ZUCCHINI CORN FRITTERS



Zucchini Corn Fritters image

Yummy zucchini corn fritters that my family can't get enough of. These fritters are light and fluffy with lots of zucchini and fresh corn. Cheese is optional, but not in my house. Serve hot with ranch dressing.

Provided by Danni Hughes

Categories     Side Dish     Vegetables     Squash     Zucchini     Fried Zucchini Recipes

Time 19m

Yield 24

Number Of Ingredients 13

2 cups all-purpose flour
1 tablespoon baking powder
½ teaspoon cumin
½ cup sugar
½ teaspoon salt
fresh ground black pepper
2 eggs, beaten
1 cup milk
¼ cup butter, melted
2 cups grated zucchini
1 ½ cups fresh corn, kernels cut from cob
1 cup finely shredded Cheddar cheese
oil for frying

Steps:

  • In a large bowl, stir together flour, baking powder, cumin, sugar, salt, and pepper.
  • In a small bowl, whisk together eggs, milk, and butter. Whisk wet ingredients into dry ingredients. Stir in zucchini, corn, and cheese; mix well.
  • Warm oil in a cast iron skillet over medium-high heat. Drop batter by the tablespoonful into hot oil. Fry until crisp and brown, turning once with tongs. Remove to paper towels.

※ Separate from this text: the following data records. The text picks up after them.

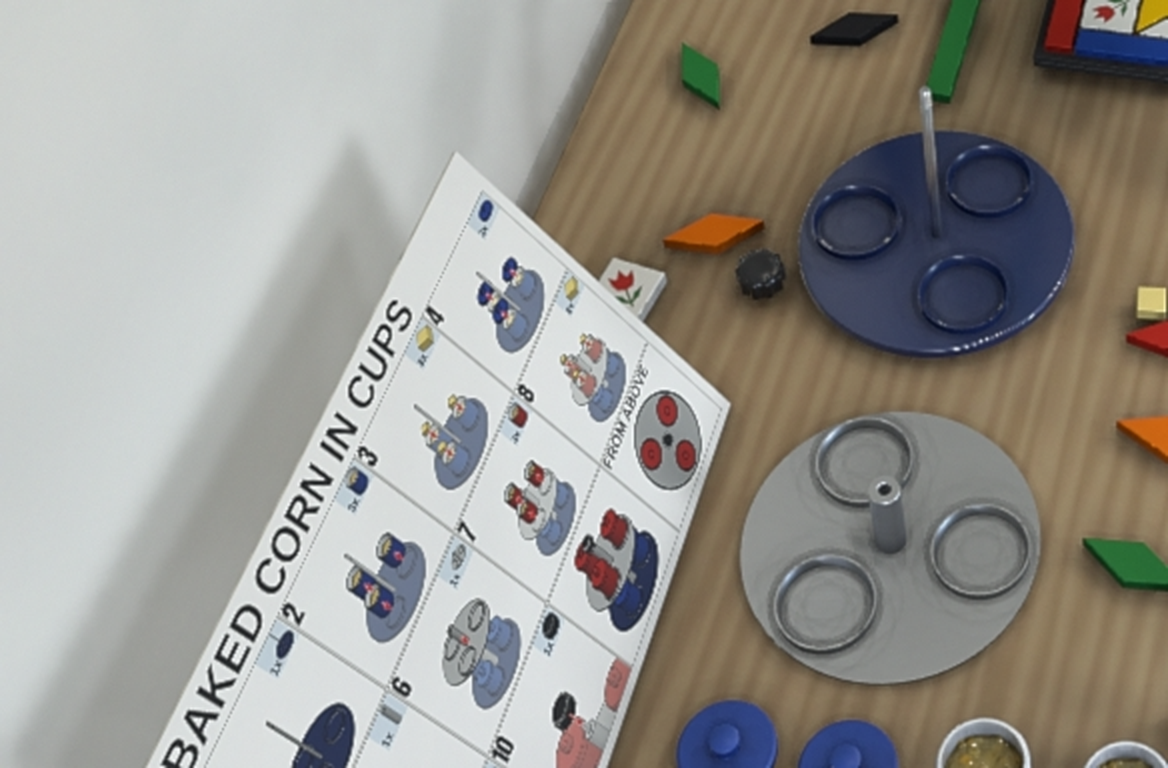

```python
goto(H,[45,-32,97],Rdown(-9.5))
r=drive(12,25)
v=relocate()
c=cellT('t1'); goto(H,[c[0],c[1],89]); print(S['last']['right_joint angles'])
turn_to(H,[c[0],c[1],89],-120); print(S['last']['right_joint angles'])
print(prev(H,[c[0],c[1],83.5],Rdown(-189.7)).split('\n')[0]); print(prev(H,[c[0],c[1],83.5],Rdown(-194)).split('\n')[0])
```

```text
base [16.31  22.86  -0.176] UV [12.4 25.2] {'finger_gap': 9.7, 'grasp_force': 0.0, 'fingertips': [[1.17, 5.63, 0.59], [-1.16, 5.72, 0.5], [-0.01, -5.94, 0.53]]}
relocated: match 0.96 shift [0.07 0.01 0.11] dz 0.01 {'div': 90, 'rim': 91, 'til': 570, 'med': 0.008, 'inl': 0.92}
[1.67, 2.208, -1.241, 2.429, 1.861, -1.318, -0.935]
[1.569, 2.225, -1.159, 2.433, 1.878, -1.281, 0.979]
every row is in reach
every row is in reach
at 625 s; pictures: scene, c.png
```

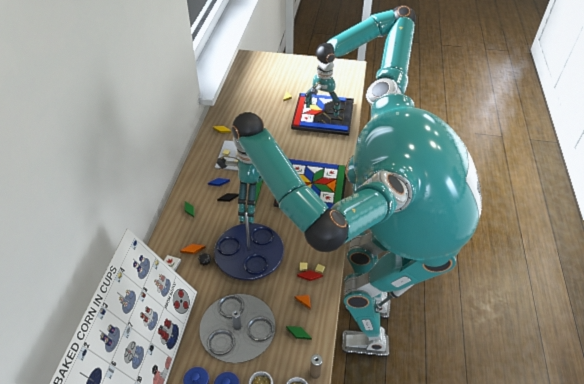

Nutrition Facts : Calories 143.7 calories, Carbohydrate 15 g, Cholesterol 26.3 mg, Fat 8 g, Fiber 0.7 g, Protein 3.6 g, SaturatedFat 3 g, Sodium 146 mg, Sugar 5.2 g

Tips:

  • Use a large mixing bowl to easily combine all the ingredients.
  • Grate the zucchini and corn kernels using a food processor or box grater for uniform texture and consistent cooking.
  • Add a tablespoon of lemon juice or vinegar to the batter for a tangy flavor.
  • For crispy fritters, make sure the oil is hot enough before adding the batter.
  • Use a large spoon or ice cream scoop to drop the batter into the hot oil for even-sized fritters.
  • Flip the fritters halfway through cooking for even browning.
  • Drain the fritters on paper towels to remove excess oil.
  • Serve the fritters hot with your favorite dipping sauce, such as ketchup, mayonnaise, or ranch dressing.

Conclusion:

Zucchini corn fritters are a delicious and versatile dish that can be enjoyed for breakfast, lunch, or dinner. They are easy to make and a great way to use up fresh zucchini and corn. With their crispy exterior and tender, flavorful interior, these fritters are sure to be a hit at your next gathering. So, gather your ingredients, heat up your skillet, and get ready to enjoy these delightful fritters!